Read Anthony Byrt’s brilliant and in-depth review of Theo Schoon: A biography by Damian Skinner:
‘Art history is a brutal discipline, which feeds off the corpses of nearly-rans: the artists and dealers and curators and muses and rivals who make up an artistic community, but who never quite had the chops themselves to do something genuinely new or revolutionary. Individually, these failures of transcendence are sad, often-forgotten facts. Collectively though, they serve a vital purpose, providing a rich compost for the genuinely important art to grow from.

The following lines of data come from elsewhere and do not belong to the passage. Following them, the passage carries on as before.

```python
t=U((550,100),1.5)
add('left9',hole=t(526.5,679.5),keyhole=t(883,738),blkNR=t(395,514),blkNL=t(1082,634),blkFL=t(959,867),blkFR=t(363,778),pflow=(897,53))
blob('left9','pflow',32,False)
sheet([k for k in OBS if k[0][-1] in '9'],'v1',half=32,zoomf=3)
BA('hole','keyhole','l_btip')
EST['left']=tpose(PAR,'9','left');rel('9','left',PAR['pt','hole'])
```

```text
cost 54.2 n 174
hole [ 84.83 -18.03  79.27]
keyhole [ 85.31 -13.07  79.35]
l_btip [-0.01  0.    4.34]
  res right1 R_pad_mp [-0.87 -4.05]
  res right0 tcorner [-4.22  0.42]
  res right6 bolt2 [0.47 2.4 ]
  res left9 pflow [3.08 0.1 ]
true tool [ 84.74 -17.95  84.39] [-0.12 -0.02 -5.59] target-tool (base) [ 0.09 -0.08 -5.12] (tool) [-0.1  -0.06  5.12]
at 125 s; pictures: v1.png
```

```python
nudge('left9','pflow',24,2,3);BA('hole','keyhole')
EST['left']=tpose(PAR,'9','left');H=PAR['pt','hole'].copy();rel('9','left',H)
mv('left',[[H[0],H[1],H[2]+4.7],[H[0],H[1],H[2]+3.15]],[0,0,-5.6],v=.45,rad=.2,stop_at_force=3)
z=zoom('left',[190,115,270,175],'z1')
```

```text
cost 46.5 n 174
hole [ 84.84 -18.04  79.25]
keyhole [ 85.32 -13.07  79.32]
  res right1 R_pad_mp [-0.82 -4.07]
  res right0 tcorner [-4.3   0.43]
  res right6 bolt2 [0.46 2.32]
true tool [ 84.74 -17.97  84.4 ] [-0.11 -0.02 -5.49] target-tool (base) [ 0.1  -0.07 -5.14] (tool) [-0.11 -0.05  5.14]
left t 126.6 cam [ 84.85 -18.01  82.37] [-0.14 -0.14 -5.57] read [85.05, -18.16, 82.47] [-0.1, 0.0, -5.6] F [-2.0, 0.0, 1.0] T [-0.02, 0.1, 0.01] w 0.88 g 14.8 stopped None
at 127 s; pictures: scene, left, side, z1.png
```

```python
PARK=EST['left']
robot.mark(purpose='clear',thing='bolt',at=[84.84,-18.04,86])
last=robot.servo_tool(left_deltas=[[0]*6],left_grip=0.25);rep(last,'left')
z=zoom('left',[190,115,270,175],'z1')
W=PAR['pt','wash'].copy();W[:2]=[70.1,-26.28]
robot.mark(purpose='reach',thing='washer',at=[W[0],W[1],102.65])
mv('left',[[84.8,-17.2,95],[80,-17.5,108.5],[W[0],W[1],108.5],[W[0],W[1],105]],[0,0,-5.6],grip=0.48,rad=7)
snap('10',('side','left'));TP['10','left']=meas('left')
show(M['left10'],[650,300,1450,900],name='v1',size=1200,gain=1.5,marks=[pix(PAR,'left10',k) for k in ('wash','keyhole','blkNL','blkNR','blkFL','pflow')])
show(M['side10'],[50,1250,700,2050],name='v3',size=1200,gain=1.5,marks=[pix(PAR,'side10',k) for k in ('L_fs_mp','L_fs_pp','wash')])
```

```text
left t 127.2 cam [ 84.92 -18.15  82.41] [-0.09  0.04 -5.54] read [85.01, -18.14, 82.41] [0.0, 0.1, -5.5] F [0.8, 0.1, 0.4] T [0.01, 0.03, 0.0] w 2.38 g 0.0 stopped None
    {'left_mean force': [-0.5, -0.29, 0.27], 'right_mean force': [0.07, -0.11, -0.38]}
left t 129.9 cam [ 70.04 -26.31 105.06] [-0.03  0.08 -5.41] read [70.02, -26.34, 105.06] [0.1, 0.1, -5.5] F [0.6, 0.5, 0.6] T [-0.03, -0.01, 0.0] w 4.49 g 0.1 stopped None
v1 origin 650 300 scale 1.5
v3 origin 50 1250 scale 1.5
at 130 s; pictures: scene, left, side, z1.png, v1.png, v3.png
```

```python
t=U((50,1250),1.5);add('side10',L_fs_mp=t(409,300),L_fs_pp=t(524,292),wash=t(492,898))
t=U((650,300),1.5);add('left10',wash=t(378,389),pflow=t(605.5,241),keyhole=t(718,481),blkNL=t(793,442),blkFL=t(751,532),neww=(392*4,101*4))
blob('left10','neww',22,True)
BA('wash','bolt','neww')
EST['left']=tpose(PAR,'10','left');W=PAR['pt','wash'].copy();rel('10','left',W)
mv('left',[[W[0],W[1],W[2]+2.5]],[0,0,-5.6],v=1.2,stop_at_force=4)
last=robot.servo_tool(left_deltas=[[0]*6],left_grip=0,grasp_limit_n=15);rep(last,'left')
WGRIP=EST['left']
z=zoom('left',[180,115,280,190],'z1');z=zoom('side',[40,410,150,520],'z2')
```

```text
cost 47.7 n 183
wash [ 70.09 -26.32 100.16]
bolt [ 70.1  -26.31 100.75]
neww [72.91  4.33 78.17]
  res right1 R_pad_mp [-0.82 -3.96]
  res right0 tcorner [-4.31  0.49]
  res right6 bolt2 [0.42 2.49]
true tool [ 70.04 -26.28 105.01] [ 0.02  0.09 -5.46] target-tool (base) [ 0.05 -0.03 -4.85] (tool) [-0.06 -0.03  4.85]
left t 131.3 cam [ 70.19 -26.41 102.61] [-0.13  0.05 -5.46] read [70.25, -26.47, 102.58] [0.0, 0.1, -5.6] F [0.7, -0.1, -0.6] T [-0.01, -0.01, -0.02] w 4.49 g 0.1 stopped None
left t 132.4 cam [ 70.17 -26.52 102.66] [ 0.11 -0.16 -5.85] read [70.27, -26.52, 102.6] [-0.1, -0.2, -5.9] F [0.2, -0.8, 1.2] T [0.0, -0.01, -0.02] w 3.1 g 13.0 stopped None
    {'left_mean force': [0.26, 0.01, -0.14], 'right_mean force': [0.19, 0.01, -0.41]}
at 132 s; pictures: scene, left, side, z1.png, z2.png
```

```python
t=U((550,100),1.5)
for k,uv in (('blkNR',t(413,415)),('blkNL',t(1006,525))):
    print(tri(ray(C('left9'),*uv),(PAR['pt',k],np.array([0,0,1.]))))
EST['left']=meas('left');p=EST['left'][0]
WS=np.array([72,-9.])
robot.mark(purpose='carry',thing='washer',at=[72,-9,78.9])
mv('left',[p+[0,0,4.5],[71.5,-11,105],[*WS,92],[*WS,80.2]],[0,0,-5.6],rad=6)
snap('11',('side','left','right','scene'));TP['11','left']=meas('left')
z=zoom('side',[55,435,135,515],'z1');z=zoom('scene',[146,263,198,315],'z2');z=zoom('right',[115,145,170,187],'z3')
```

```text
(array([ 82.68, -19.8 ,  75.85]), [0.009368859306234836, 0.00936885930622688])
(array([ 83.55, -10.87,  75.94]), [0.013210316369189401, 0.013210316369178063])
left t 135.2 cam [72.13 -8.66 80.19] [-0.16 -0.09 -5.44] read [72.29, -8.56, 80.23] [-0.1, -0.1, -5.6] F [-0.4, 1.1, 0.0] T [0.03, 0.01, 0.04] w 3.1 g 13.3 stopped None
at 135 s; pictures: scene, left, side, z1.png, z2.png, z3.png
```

‘The debate about Theo Schoon – a Dutch émigré artist who became a deeply complicated figure in mid-twentieth century New Zealand art – has always hinged on whether he’s master or mulch; whether his own artistic achievements belong alongside those of his peers like Colin McCahon and Gordon Walters or he’s better understood as a supporting actor in the trajectory of New Zealand modernism. Schoon’s most important contribution to New Zealand culture, by far, was his championing of Māori art forms as potential source material for a new New Zealand art, from rock drawings through to gourd carving. But as Damian Skinner’s impeccably-researched new biography shows, over and again, Schoon was also a prize-winning, standard-bearing bastard. This shouldn’t necessarily cancel out his achievements – many of the great innovators in our culture have been giant arseholes too. But if you don’t have any previous investment in Schoon’s cultural stature, Skinner’s book makes it difficult to forgive the artist his sins.’